My grandmother etched something into my soul when I was a child - that two steps towards the One warrants a love that rushes back, fifty-fold. 

And now the tears that stain my cheeks burn because I know You. I know where you reside and how deep in me you live. How you stretch over my body and call it Home. I know you so deeply that to house doubt would be a disservice to all the love you have revealed in me. tadakhar//maktuub … you were never silent from me but taught me what tune to listen for. refined my ear and showed me how frivolous love letters are when ultimately, you have never left me. you, as the everlasting breath in my body and me as the canvas with which you varnish - a love affair I would do nothing to rid myself of. 

I sing, again.

allowing my body and bodies to feel a liberation so foreign puts a move on my heart. and it’s the freedom to feel, the freedom to bellow and burn from within. the freedom to be pained. the freedom to rise from that very pain like a Phoenix. the freedom to learn from the pain and fall in love with the sanctity of feeling good. the freedom to feel good. the freedom to walk out on a limb for yourself and call it grace or an awakening but the freedom to self-care yourself right into sovereignty, making your very existence a service, do you hear me? the freedom to declare eons worth of medicine and healing as a mechanism to unchain your heart. you are the remedy. the freedom to soften. the freedom to know the expression of this body, though a temporal resting place, is a temple.. a sanctuary. a freedom to lick the insides of your mouth for the right flavor of truth. dig and find freedom so foreign, it puts a move on your heart. 

almost.

our feet gave off heavenly hums of heat. holding hands, we swept up every bit of joy and named it after one another. you were my keepsake and me? your amulet. a couple of good luck charms in the flesh. and lord knows we refused to entertain coincidence. through us, we learned the weight of a hand in good faith. we taught each other to speak up straight, like God was listening. there was a bellow when we met. lightening striking a million wombs, I think we may have even frightened Karma. Or at least kept it at bay. the power of two hearts in an endless sway, making a new day, every day. we tasted freedom the same, music sat in our mouths identically. a twin to me. euphoria was the flavor of our nostalgia and we spun around for so long that we almost became timeless. we almost became perfect. squinting, we almost saw the lining, glistening in gold; dripping onto the mantle of our souls. 

Texts I Never Sent.

‪When you hear the blue jays singing close to midnight won’t you think of me? In the thick of nostalgia somewhere halfway between your deepest desires and a quarter past 11, you start to feel a tugging at your heart. Hearing a call you cannot deny yet somehow are unable to answer. It all sinks into you. Suddenly seeing into a darkness which tunnels you right into my lap; your walk sings to me in its pace.
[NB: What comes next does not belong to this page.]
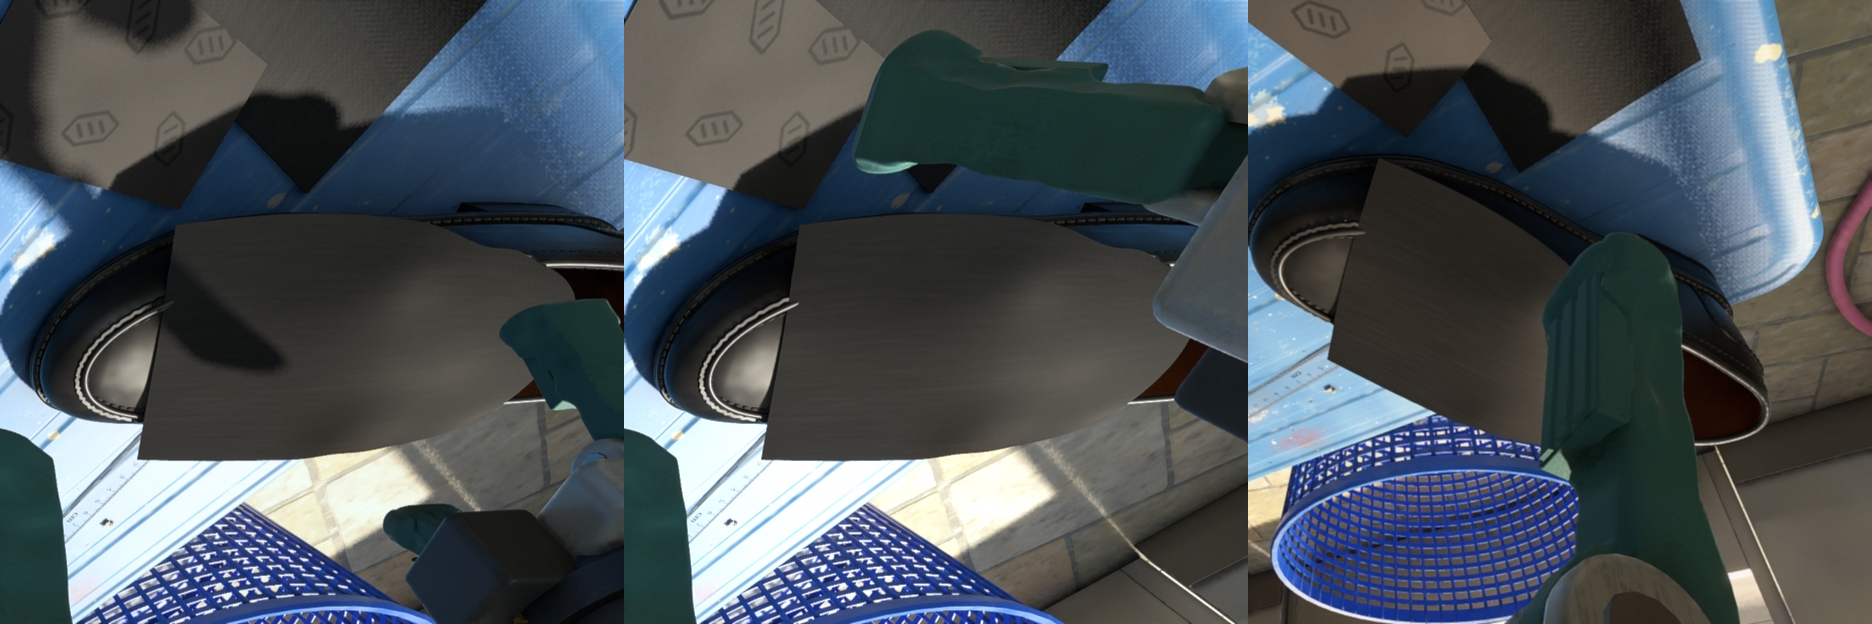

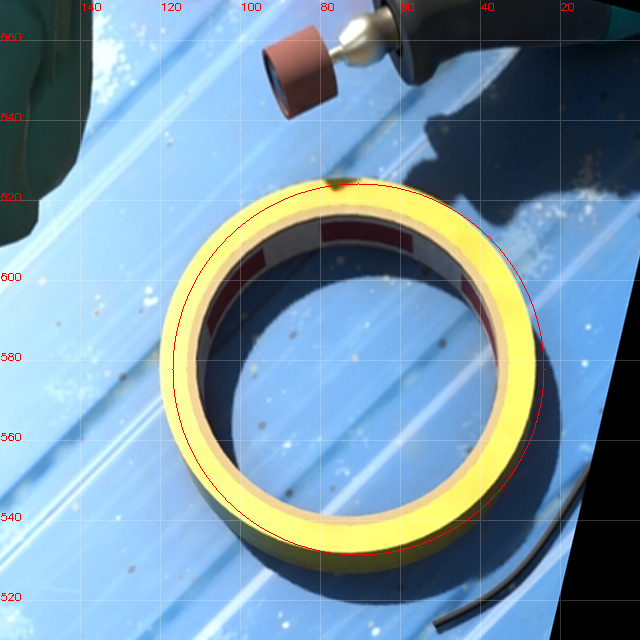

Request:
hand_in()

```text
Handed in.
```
I carve out a special place in my heart for the beating of yours and this is all to formulate language, saying: I am grateful to know you. I gladly follow the beat of your drum … do you hear how melodic we sound? How we sway and drip with hymns from our fingertips? Do you see how we are the color Gold, bottled up in flesh? There is no likeness like you and this makes me like you. There … I said it. I like you. ‬

2am.

‪Look back, forward and within — in all radial directions. Will your vision to your past and kiss the feet of those who walked before you. Bless their journey and their souls. Direct your vision to where you will catapult. Fling yourself with no avail, heart cavity open, and plummet towards your endless forever. Carve the newer spaces through the sheer power of your focus. And then settle, settle slowly and softly to the inner vision, the now-mindedness and look around you. Let the air waft through your finger tips and savor the flavor of right now. And right now. And right now.‬

Composed at 5:55am.

What is a breakdown without a breakthrough? Who would’ve thought that simultaneously as all fell apart and I took the last of my gasping breaths after all the crying that a piece of paradise was on the other side of utter hopelessness?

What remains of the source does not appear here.